1. Robert & Bertrand

    From “Parisian Caricature,” first published in the London and West minter Review for April, 1839 (Volume 32, No. 2, pp. 282-305)

    A play was written, some twenty years since, called the “Auberge des Adrets, ” in which the characters of two robbers escaped from the galleys were introduced —Robert Macaire, the clever rogue above mentioned, and Bertrand, the stupid rogue, his friend, accomplice, butt, and scapegoat, on all occasions of danger. It is needless to describe the play—a witless performance enough, of which the joke was Macaire’s exaggerated style of conversation, a farrago of all sorts of high-flown sentiments such as the French love to indulge incontrasted with his actions, which were philosophically unscrupulous, and his appearance, which was most picturesquely sordid. The play had been acted, we believe, and forgotten, when a very clever actor, M. Frederic Lemaitre, took upon himself the performance of the character of Robert Macaire, and looked, spoke, and acted it to such admirable perfection, that the whole town rung with applauses of the performance, and the caricaturists delighted to copy his singular figure and costume. M. Robert Macaire appears in a most picturesque green coat, with a variety of rents and patches, a pair of crimson pantaloons ornamented in the same way, enormous whiskers and ringlets, an enormous stock and shirt-frill, as dirty and ragged as stock and shirt-frill can be, the relic of a hat very gaily cocked over one eye, and a patch to take away somewhat from the brightness of the other—these are the principal pieces of his costume—a snuff-box like a creaking warming-pan, a handkerchief hanging together by a miracle, and a switch of about the thickness of a man’s thigh, formed the ornaments of this exquisite personage. He is a compound of Fielding’s “Blueskin” and Goldsmith’s “Beau Tibbs.” He has the dirt and dandyism of the one, with the ferocity of the other : sometimes he is made to swindle, but where he can get a shilling more, M. Macaire will murder without scruple : he performs one and the other act (or any in the scale between them) with a similar bland imperturbability, and ac-companies his actions with such philosophical remarks as may be expected from a person of his talents, his energies, his amiable life and character.
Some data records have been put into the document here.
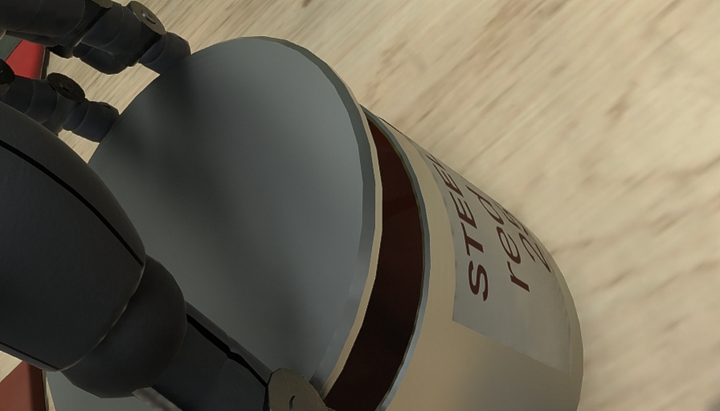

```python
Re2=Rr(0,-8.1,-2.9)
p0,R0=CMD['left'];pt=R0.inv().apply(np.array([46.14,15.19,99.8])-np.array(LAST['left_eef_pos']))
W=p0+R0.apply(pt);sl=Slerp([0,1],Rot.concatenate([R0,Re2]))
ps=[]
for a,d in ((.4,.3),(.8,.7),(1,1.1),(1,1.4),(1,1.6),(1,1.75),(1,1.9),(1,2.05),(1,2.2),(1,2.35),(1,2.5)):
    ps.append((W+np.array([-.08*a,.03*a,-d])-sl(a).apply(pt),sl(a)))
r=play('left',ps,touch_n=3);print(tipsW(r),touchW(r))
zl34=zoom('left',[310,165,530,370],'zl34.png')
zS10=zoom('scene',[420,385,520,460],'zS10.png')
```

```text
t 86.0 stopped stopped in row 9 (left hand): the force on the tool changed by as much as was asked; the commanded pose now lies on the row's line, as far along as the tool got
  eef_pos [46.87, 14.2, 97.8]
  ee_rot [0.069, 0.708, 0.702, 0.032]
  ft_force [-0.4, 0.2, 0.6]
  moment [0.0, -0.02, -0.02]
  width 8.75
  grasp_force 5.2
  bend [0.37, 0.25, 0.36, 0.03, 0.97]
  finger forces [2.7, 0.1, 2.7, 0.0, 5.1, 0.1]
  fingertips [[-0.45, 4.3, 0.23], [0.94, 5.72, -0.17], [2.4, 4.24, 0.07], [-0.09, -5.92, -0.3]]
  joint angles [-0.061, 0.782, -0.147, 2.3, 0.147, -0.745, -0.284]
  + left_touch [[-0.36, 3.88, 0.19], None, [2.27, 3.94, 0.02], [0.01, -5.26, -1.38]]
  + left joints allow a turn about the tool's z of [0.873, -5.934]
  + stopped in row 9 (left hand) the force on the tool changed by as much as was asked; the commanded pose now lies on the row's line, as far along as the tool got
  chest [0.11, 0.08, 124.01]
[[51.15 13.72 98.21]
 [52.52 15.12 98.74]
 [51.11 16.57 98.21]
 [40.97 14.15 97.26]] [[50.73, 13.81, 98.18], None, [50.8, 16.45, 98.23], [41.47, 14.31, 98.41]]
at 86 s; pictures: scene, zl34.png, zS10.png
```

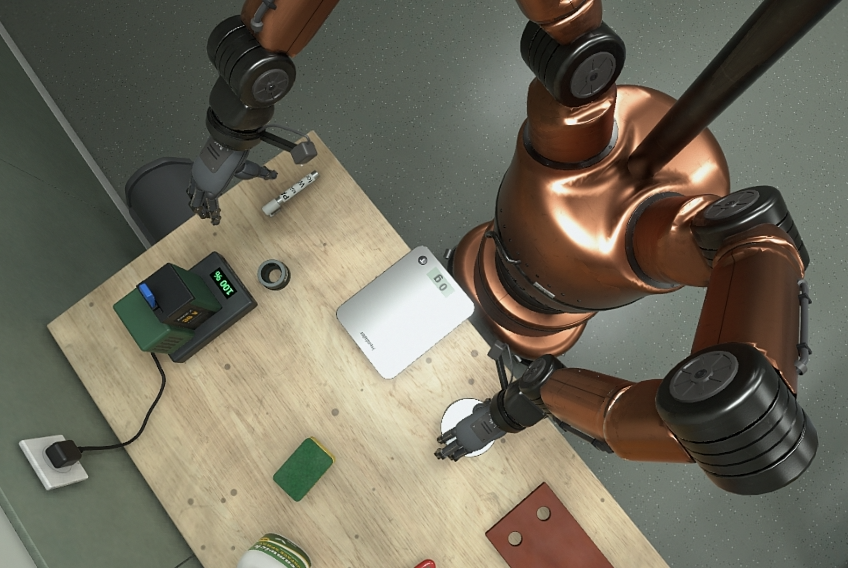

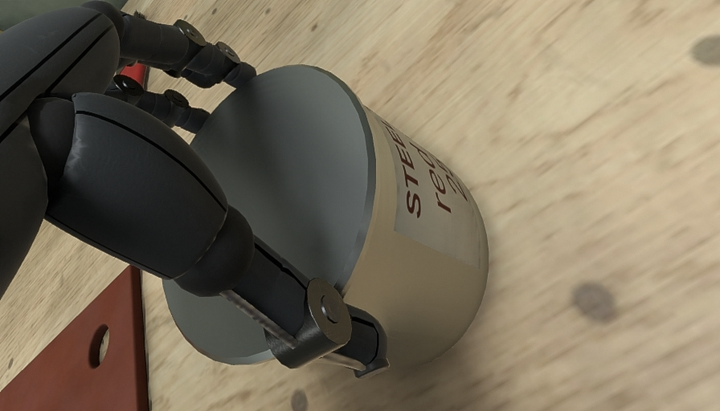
    Bertrand is the simple recipient of Macaire’s jokes, and makes vicarious atonement for his crimes, acting, in fact, the part which pantaloon performs in the pantomime, who is entirely under the fatal influence of clown. He is quite as much a rogue as that gentleman, but he has not his genius and courage. So, in pantomimes (it may, doubtless, have been remarked by the reader), clown always leaps first, pantaloon following after, more clumsily and timidly than his bold and accomplished friend and guide. Whatever blows are destined for clown, fall, by some means of ill-luck, upon the pate of pantaloon; whenever the clown robs, the stolen articles are sure to be found in his companion’s pocket; and thus exactly Robert Macaire and his companion Bertrand are made to go through the world; both swindlers, but the one more accomplished than the other. Both robbing all the world, and Robert robbing his friend, and, in the event of danger, leaving him faithfully in the lurch. There is, in the two characters, some grotesque good for the spectator —a kind of “Beggars’ Opera” moral.

    In speaking of M. Macaire and his adventures, we have managed so entirely to convince ourselves of the reality of the personage, that we have quite forgotten to speak of Messrs. Philipon and Daumier, who are, the one the inventor, the other the designer, of the Macaire Picture Gallery. As works of esprit, these drawings are not more remarkable than they are as works of art, and we never recollect to have seen a series of sketches possessing more extraordinary cleverness and variety. The countenance and figure of Macaire and the dear stupid Bertrand are preserved, of course, with great fidelity throughout; but the admirable way in which each fresh character is conceived, the grotesque appropriateness of Robert’s every successive attitude and gesticulation, and the variety of Bertrand’s postures of invariable repose, the exquisite fitness of all the other characters, who act their little part and disappear from the scene, cannot be described on paper, or too highly lauded. The figures are very carelessly drawn ; but, if the reader can understand us, all the attitudes and limbs are perfectly conceived, and wonderfully natural and various. After pondering over these drawings for some hours, as we have been while compiling this notice of them, we have grown to believe that the personages are real, and the scenes remain imprinted on the brain as if we had absolutely been present at their acting.